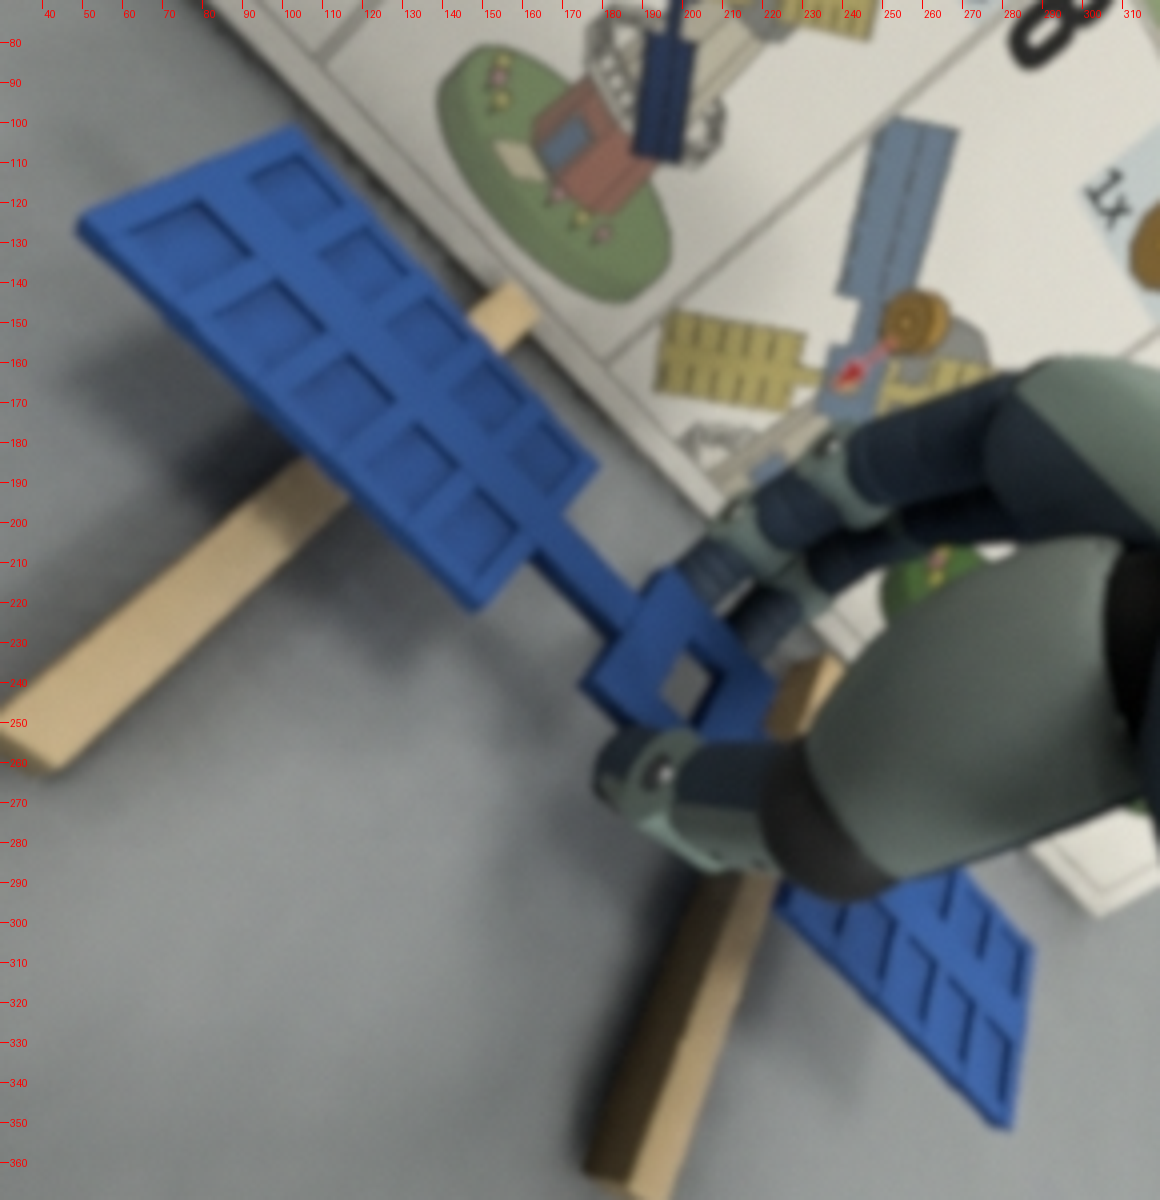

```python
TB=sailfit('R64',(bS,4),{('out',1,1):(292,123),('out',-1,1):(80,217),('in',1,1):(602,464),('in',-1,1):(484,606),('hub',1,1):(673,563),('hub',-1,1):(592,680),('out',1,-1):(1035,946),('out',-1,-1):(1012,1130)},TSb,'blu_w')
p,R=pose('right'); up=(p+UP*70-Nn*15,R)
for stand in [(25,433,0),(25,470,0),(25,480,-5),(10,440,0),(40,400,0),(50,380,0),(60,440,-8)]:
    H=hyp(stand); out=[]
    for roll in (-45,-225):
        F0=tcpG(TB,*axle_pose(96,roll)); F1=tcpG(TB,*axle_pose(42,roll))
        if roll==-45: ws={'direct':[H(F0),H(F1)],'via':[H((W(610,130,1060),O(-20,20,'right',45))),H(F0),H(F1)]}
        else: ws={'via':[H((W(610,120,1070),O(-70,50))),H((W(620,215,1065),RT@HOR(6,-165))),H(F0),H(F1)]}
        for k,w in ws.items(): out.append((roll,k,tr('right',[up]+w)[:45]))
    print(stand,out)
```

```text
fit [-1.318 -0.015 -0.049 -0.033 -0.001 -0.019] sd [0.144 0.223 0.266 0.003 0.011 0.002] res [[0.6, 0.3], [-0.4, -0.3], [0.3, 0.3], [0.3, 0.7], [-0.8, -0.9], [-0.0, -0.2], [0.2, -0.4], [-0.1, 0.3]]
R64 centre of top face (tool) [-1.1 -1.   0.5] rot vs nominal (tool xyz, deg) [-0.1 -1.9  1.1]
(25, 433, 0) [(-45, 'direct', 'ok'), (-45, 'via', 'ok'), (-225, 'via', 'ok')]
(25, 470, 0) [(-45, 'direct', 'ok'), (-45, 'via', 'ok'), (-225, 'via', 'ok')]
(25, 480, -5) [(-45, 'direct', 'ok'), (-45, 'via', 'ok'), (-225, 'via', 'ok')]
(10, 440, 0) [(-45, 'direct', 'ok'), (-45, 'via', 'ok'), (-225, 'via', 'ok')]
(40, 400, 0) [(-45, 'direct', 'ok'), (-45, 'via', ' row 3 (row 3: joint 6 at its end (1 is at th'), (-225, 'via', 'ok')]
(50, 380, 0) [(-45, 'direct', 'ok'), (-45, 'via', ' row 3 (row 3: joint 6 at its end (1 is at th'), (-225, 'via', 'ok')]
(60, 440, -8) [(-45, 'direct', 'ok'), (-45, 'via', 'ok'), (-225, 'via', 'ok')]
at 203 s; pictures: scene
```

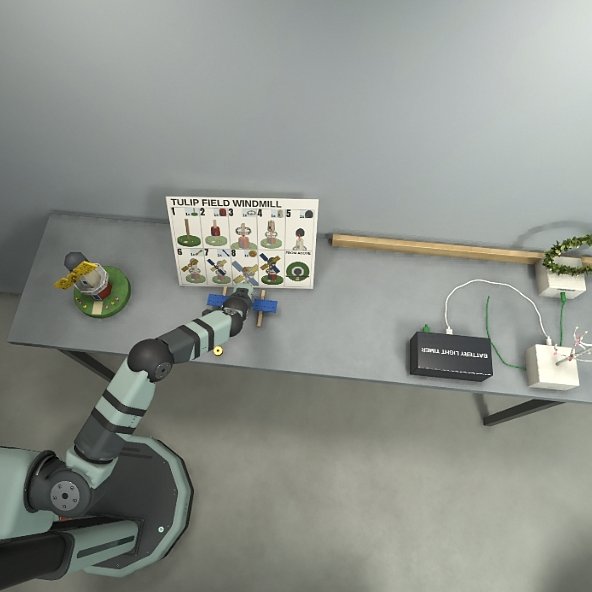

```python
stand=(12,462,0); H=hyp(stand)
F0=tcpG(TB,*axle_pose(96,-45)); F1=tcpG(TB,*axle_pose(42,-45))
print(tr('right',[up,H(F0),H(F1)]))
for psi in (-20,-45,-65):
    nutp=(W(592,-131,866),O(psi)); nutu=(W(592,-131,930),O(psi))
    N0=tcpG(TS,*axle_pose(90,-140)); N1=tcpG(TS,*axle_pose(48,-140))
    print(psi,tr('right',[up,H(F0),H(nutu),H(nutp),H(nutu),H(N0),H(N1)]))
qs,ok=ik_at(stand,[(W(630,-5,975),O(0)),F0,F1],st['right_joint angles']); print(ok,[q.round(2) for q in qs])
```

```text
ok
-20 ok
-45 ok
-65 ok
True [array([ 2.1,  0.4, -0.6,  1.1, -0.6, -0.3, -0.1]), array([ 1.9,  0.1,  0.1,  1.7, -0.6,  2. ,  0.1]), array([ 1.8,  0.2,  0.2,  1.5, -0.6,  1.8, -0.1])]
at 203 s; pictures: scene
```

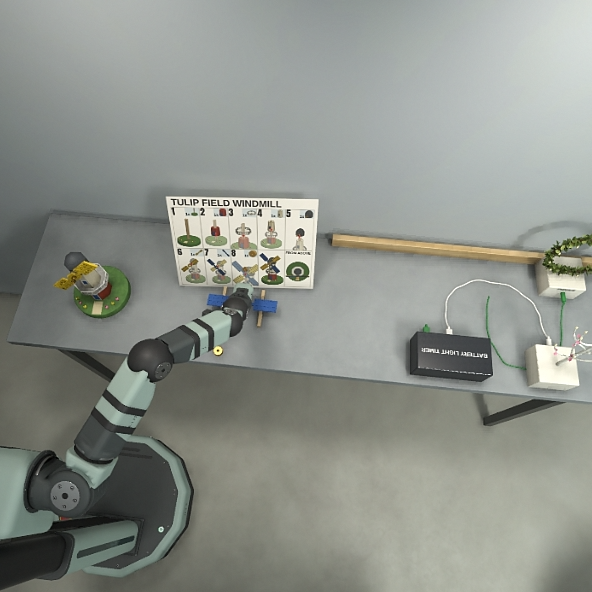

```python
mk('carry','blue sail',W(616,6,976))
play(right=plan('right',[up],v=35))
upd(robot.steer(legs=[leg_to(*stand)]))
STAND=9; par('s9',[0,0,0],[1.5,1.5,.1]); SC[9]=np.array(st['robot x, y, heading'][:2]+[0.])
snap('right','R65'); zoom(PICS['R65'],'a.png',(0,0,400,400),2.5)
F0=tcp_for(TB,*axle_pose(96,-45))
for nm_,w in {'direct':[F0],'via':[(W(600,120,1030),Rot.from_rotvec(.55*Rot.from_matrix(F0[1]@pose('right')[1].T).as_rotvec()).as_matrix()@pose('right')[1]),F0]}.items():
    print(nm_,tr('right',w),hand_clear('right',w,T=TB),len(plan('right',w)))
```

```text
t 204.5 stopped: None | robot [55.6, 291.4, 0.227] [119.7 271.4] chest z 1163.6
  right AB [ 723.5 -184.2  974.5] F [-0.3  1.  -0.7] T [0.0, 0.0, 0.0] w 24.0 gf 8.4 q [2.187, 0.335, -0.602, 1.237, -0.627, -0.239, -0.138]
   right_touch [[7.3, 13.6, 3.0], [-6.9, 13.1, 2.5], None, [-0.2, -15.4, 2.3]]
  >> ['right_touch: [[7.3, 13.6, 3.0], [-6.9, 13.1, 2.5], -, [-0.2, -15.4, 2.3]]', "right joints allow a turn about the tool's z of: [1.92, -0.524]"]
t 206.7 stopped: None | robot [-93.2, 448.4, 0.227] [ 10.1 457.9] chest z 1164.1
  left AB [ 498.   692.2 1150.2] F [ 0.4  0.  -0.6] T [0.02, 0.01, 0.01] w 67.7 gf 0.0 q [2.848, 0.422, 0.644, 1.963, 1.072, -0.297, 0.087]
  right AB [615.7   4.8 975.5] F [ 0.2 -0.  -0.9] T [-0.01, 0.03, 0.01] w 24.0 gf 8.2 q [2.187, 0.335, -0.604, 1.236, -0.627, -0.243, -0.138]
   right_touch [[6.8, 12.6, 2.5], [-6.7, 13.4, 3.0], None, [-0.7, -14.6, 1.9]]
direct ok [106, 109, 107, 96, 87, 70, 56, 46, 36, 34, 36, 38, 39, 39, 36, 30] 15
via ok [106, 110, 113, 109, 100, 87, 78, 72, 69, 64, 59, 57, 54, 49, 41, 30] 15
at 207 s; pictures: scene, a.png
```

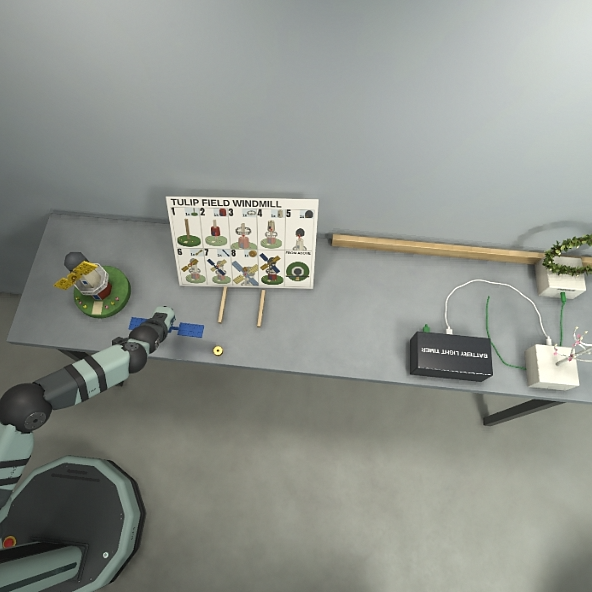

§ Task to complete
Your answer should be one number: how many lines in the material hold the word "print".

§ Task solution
5